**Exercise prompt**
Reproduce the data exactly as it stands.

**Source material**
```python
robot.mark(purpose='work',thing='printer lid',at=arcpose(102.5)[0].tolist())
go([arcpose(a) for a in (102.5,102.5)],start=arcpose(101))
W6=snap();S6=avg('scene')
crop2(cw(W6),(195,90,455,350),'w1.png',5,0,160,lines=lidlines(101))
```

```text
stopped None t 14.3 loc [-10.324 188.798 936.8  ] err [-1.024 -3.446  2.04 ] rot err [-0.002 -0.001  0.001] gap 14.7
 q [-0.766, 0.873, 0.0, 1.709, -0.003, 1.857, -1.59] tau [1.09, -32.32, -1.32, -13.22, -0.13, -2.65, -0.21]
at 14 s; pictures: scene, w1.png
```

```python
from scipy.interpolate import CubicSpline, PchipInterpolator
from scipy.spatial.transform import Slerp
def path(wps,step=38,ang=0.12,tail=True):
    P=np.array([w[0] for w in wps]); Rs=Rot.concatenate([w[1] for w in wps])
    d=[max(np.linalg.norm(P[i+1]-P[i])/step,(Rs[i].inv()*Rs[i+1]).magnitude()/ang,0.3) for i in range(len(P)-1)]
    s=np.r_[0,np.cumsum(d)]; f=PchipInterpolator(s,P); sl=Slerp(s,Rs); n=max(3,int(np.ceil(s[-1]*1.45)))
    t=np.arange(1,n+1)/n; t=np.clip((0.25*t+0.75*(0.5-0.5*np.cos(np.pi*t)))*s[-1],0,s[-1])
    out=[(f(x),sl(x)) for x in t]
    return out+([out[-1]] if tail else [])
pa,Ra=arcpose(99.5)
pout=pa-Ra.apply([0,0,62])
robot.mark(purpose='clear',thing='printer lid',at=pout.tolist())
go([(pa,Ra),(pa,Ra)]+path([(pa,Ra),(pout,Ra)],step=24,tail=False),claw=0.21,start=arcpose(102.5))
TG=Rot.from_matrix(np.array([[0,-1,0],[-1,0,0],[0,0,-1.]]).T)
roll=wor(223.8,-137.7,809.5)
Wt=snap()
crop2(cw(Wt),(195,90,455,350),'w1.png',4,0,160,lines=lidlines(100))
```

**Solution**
```python
robot.mark(purpose='work',thing='printer lid',at=arcpose(102.5)[0].tolist())
go([arcpose(a) for a in (102.5,102.5)],start=arcpose(101))
W6=snap();S6=avg('scene')
crop2(cw(W6),(195,90,455,350),'w1.png',5,0,160,lines=lidlines(101))
```

```text
stopped None t 14.3 loc [-10.324 188.798 936.8  ] err [-1.024 -3.446  2.04 ] rot err [-0.002 -0.001  0.001] gap 14.7
 q [-0.766, 0.873, 0.0, 1.709, -0.003, 1.857, -1.59] tau [1.09, -32.32, -1.32, -13.22, -0.13, -2.65, -0.21]
at 14 s; pictures: scene, w1.png
```

```python
from scipy.interpolate import CubicSpline, PchipInterpolator
from scipy.spatial.transform import Slerp
def path(wps,step=38,ang=0.12,tail=True):
    P=np.array([w[0] for w in wps]); Rs=Rot.concatenate([w[1] for w in wps])
    d=[max(np.linalg.norm(P[i+1]-P[i])/step,(Rs[i].inv()*Rs[i+1]).magnitude()/ang,0.3) for i in range(len(P)-1)]
    s=np.r_[0,np.cumsum(d)]; f=PchipInterpolator(s,P); sl=Slerp(s,Rs); n=max(3,int(np.ceil(s[-1]*1.45)))
    t=np.arange(1,n+1)/n; t=np.clip((0.25*t+0.75*(0.5-0.5*np.cos(np.pi*t)))*s[-1],0,s[-1])
    out=[(f(x),sl(x)) for x in t]
    return out+([out[-1]] if tail else [])
pa,Ra=arcpose(99.5)
pout=pa-Ra.apply([0,0,62])
robot.mark(purpose='clear',thing='printer lid',at=pout.tolist())
go([(pa,Ra),(pa,Ra)]+path([(pa,Ra),(pout,Ra)],step=24,tail=False),claw=0.21,start=arcpose(102.5))
TG=Rot.from_matrix(np.array([[0,-1,0],[-1,0,0],[0,0,-1.]]).T)
roll=wor(223.8,-137.7,809.5)
Wt=snap()
crop2(cw(Wt),(195,90,455,350),'w1.png',4,0,160,lines=lidlines(100))
```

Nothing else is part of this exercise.